The AllTrials campaign (explained in a recent interview in our online magazine Biome) and books such as Ben Goldacre’s Bad Pharma have brought the issue of registration and reporting of clinical trials into the spotlight. The push for greater transparency continues to gain momentum. Recent discussions around the European Medicines Agency’s (EMA) proposal to proactively publish the information submitted to them as part of the standard marketing-authorisation application process has further brought the issue to the forefront.

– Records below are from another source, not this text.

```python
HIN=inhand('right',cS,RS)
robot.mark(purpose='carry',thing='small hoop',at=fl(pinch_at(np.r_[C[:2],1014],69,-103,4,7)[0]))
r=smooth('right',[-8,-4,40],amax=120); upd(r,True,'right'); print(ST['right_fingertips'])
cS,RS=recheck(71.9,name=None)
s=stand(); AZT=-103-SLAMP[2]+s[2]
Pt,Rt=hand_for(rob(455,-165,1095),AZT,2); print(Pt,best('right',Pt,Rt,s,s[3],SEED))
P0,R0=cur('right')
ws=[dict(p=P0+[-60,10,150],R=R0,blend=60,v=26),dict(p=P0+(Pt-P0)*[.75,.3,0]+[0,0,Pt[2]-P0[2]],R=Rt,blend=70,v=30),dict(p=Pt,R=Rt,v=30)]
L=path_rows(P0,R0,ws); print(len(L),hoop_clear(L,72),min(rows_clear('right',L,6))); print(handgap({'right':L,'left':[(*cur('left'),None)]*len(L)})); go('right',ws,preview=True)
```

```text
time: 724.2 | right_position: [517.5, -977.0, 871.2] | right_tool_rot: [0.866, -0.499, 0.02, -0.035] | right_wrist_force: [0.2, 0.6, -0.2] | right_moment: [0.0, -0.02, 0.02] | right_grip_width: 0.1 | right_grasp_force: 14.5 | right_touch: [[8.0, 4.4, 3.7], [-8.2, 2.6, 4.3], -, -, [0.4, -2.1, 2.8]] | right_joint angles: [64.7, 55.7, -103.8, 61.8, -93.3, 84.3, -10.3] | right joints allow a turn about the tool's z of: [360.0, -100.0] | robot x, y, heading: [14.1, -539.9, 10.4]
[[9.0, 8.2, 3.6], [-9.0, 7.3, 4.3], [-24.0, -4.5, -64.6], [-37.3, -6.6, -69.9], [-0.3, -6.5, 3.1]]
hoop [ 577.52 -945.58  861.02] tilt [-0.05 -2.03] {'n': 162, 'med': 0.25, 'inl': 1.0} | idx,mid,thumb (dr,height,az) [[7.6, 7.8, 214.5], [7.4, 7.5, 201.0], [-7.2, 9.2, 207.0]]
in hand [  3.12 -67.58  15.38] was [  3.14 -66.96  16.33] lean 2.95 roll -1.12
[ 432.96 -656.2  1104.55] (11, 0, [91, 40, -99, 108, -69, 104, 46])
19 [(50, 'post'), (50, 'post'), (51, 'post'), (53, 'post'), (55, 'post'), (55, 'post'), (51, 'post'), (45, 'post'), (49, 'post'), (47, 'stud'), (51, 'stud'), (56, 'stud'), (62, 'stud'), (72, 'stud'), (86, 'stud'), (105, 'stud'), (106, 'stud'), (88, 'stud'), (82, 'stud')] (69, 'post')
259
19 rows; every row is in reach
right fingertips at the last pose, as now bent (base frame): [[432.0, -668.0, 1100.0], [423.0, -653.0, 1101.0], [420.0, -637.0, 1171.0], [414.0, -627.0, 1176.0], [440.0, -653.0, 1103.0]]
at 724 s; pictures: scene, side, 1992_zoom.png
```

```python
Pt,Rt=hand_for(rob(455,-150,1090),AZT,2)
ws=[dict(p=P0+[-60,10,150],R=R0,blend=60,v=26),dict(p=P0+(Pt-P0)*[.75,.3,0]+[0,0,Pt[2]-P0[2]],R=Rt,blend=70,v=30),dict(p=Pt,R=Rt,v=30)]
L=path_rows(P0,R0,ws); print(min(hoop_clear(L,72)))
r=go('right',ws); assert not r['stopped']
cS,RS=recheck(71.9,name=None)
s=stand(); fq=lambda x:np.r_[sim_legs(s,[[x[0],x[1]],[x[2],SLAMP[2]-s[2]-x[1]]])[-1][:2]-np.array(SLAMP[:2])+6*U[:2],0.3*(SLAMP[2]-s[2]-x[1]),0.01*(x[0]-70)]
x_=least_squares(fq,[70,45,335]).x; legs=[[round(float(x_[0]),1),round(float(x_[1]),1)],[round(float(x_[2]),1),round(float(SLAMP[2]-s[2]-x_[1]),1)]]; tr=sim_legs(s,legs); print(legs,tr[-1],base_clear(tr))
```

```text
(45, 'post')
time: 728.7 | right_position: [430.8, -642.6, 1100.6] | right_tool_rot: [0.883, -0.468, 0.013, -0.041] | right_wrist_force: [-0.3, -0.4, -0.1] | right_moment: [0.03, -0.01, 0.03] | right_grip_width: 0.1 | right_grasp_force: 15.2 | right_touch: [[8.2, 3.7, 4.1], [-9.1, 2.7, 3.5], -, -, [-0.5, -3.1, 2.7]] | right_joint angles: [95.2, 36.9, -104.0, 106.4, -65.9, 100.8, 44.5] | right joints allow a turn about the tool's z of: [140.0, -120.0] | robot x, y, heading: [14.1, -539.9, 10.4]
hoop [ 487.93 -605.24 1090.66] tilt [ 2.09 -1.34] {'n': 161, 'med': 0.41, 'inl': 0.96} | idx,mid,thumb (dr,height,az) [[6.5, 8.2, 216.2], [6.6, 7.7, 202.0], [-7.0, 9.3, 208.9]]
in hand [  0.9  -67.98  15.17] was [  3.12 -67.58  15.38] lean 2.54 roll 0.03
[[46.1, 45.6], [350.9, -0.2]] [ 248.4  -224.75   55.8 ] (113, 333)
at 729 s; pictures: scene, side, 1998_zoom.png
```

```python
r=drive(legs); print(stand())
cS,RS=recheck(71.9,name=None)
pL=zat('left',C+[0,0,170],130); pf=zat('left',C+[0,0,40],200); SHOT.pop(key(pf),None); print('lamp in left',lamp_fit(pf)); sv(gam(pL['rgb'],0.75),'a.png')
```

This data submitted to the EMA would be made available for independent reanalysis, after the EMA have completed their decision making process on the application.

Recently, BioMed Central attended a panel discussion organised by Oxbridge Biotech Roundtable (OBR) in which panellists, drawn from both academia and industry, discussed registration and reporting of clinical trial results as well as the complicated issue of access to individual participant level data. The panel was moderated by Andrew Jack, Pharmaceuticals Correspondent for the Financial Times.

Discussions kicked-off with a question on how serious a problem there is with the current level of clinical trial reporting. David Tovey, Deputy CEO and Editor-In-Chief of the Cochrane Library, feels there is a big problem, and it directly affects patient care. He explained that, since we quantify benefits and harms of specific treatments based on evidence, the absence of full access to the data skews clinical decision making. Systematic reviews, regarded as the highest level of evidence for medical interventions, are undermined when there isn’t full disclosure or data is incompletely reported. Bina Rawal, Director of Medical, Innovation and Research at the Association of the British Pharmaceutical Industry, thinks the situation is improving and that lessons have been learned; though, Tovey warned that we should not just look prospectively – a patient visiting their doctor today will be prescribed drugs that are available today, not those that may be available in the future. Mahdi Farhan, Group Clinical Director, Roche Products Ltd, added that there are missed opportunities within the pharmaceutical industry to share data with clinicians, researchers and other members of industry.

Panellists were asked whether academics and non-profit organisations should be held to the same level of disclosure as industry and all agreed they should. Deborah Ashby, Professor of Medical Statistics and Clinical Trials and co-Director of Imperial Clinical Trials Unit explained that the problem is not limited to clinical trials or to industry. To her, the principles are clear: “all trials, all data should be out there. We owe that to patients who took part; we owe that to future patients”, but she added that “the devil is in the detail” explaining that there are complex practical issues around responsibility for data from historical trials, infrastructure, and confidentiality with patient data.

Access to individual patient data is a notoriously tricky issue and discussions moved to who should have access. Panellists were divided on the need for ‘gatekeepers’ vs data being openly accessible. Rawal believes that responsible data sharing involves evaluating the request and the requester and that this is a particular issue with small data sets and rare diseases. Ashby welcomes different people doing different analyses, but cautioned that a delicate balance must be struck between the risk of re-identification from de-identified datasets and the limitations of completely anonymized data sets.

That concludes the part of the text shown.